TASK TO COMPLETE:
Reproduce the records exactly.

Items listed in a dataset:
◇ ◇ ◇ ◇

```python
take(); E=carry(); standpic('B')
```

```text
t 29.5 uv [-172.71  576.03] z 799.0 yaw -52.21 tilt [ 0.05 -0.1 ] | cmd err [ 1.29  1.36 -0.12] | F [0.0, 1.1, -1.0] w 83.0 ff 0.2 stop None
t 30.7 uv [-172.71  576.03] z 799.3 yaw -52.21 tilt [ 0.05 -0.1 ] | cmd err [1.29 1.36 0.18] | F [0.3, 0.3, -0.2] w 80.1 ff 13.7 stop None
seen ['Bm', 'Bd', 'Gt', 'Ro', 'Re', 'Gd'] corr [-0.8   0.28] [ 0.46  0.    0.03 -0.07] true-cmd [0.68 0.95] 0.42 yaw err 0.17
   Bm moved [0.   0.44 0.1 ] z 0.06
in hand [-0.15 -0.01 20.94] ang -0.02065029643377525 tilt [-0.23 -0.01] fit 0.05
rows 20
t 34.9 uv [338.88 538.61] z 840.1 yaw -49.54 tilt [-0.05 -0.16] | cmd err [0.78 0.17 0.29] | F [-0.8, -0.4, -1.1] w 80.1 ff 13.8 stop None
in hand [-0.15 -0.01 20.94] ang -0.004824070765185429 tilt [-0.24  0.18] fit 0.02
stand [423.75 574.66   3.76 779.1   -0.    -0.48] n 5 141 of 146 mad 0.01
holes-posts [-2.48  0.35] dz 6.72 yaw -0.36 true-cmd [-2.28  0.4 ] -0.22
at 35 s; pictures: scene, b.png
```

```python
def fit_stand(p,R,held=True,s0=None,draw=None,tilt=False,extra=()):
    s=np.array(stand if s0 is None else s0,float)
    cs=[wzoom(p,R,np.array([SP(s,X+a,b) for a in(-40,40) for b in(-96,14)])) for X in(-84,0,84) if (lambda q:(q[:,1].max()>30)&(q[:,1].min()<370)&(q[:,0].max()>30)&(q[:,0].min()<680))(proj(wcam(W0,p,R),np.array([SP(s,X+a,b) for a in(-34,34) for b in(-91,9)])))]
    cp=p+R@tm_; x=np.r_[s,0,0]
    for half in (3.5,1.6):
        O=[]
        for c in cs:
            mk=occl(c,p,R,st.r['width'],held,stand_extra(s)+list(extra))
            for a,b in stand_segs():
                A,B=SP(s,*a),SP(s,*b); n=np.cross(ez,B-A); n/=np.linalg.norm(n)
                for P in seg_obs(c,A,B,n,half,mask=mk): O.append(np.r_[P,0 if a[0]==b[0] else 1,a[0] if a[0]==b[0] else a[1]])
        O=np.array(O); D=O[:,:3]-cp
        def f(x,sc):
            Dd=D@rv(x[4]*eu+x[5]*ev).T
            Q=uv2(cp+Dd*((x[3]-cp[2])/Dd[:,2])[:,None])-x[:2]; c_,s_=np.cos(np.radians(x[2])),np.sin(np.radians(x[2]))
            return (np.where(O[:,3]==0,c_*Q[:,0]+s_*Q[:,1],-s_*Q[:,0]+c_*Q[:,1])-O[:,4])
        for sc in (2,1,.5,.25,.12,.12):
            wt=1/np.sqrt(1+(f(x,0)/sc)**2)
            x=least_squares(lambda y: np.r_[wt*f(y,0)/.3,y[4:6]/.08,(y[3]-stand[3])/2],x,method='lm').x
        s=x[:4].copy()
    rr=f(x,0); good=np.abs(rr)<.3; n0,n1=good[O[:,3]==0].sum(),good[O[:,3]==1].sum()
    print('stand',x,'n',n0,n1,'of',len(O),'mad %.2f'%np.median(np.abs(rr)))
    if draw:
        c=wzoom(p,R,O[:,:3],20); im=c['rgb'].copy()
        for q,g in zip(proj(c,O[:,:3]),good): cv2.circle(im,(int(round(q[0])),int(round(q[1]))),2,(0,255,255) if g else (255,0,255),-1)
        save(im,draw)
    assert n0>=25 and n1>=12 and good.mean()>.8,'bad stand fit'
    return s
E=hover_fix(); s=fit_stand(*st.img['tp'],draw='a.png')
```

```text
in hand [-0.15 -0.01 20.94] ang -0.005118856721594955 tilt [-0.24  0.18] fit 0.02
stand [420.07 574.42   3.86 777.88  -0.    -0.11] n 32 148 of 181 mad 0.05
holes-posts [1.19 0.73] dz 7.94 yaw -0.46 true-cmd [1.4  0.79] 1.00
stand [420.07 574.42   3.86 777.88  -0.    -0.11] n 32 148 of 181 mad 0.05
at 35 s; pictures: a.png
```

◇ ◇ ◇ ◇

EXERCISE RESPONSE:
```python
take(); E=carry(); standpic('B')
```

```text
t 29.5 uv [-172.71  576.03] z 799.0 yaw -52.21 tilt [ 0.05 -0.1 ] | cmd err [ 1.29  1.36 -0.12] | F [0.0, 1.1, -1.0] w 83.0 ff 0.2 stop None
t 30.7 uv [-172.71  576.03] z 799.3 yaw -52.21 tilt [ 0.05 -0.1 ] | cmd err [1.29 1.36 0.18] | F [0.3, 0.3, -0.2] w 80.1 ff 13.7 stop None
seen ['Bm', 'Bd', 'Gt', 'Ro', 'Re', 'Gd'] corr [-0.8   0.28] [ 0.46  0.    0.03 -0.07] true-cmd [0.68 0.95] 0.42 yaw err 0.17
   Bm moved [0.   0.44 0.1 ] z 0.06
in hand [-0.15 -0.01 20.94] ang -0.02065029643377525 tilt [-0.23 -0.01] fit 0.05
rows 20
t 34.9 uv [338.88 538.61] z 840.1 yaw -49.54 tilt [-0.05 -0.16] | cmd err [0.78 0.17 0.29] | F [-0.8, -0.4, -1.1] w 80.1 ff 13.8 stop None
in hand [-0.15 -0.01 20.94] ang -0.004824070765185429 tilt [-0.24  0.18] fit 0.02
stand [423.75 574.66   3.76 779.1   -0.    -0.48] n 5 141 of 146 mad 0.01
holes-posts [-2.48  0.35] dz 6.72 yaw -0.36 true-cmd [-2.28  0.4 ] -0.22
at 35 s; pictures: scene, b.png
```

```python
def fit_stand(p,R,held=True,s0=None,draw=None,tilt=False,extra=()):
    s=np.array(stand if s0 is None else s0,float)
    cs=[wzoom(p,R,np.array([SP(s,X+a,b) for a in(-40,40) for b in(-96,14)])) for X in(-84,0,84) if (lambda q:(q[:,1].max()>30)&(q[:,1].min()<370)&(q[:,0].max()>30)&(q[:,0].min()<680))(proj(wcam(W0,p,R),np.array([SP(s,X+a,b) for a in(-34,34) for b in(-91,9)])))]
    cp=p+R@tm_; x=np.r_[s,0,0]
    for half in (3.5,1.6):
        O=[]
        for c in cs:
            mk=occl(c,p,R,st.r['width'],held,stand_extra(s)+list(extra))
            for a,b in stand_segs():
                A,B=SP(s,*a),SP(s,*b); n=np.cross(ez,B-A); n/=np.linalg.norm(n)
                for P in seg_obs(c,A,B,n,half,mask=mk): O.append(np.r_[P,0 if a[0]==b[0] else 1,a[0] if a[0]==b[0] else a[1]])
        O=np.array(O); D=O[:,:3]-cp
        def f(x,sc):
            Dd=D@rv(x[4]*eu+x[5]*ev).T
            Q=uv2(cp+Dd*((x[3]-cp[2])/Dd[:,2])[:,None])-x[:2]; c_,s_=np.cos(np.radians(x[2])),np.sin(np.radians(x[2]))
            return (np.where(O[:,3]==0,c_*Q[:,0]+s_*Q[:,1],-s_*Q[:,0]+c_*Q[:,1])-O[:,4])
        for sc in (2,1,.5,.25,.12,.12):
            wt=1/np.sqrt(1+(f(x,0)/sc)**2)
            x=least_squares(lambda y: np.r_[wt*f(y,0)/.3,y[4:6]/.08,(y[3]-stand[3])/2],x,method='lm').x
        s=x[:4].copy()
    rr=f(x,0); good=np.abs(rr)<.3; n0,n1=good[O[:,3]==0].sum(),good[O[:,3]==1].sum()
    print('stand',x,'n',n0,n1,'of',len(O),'mad %.2f'%np.median(np.abs(rr)))
    if draw:
        c=wzoom(p,R,O[:,:3],20); im=c['rgb'].copy()
        for q,g in zip(proj(c,O[:,:3]),good): cv2.circle(im,(int(round(q[0])),int(round(q[1]))),2,(0,255,255) if g else (255,0,255),-1)
        save(im,draw)
    assert n0>=25 and n1>=12 and good.mean()>.8,'bad stand fit'
    return s
E=hover_fix(); s=fit_stand(*st.img['tp'],draw='a.png')
```

```text
in hand [-0.15 -0.01 20.94] ang -0.005118856721594955 tilt [-0.24  0.18] fit 0.02
stand [420.07 574.42   3.86 777.88  -0.    -0.11] n 32 148 of 181 mad 0.05
holes-posts [1.19 0.73] dz 7.94 yaw -0.46 true-cmd [1.4  0.79] 1.00
stand [420.07 574.42   3.86 777.88  -0.    -0.11] n 32 148 of 181 mad 0.05
at 35 s; pictures: a.png
```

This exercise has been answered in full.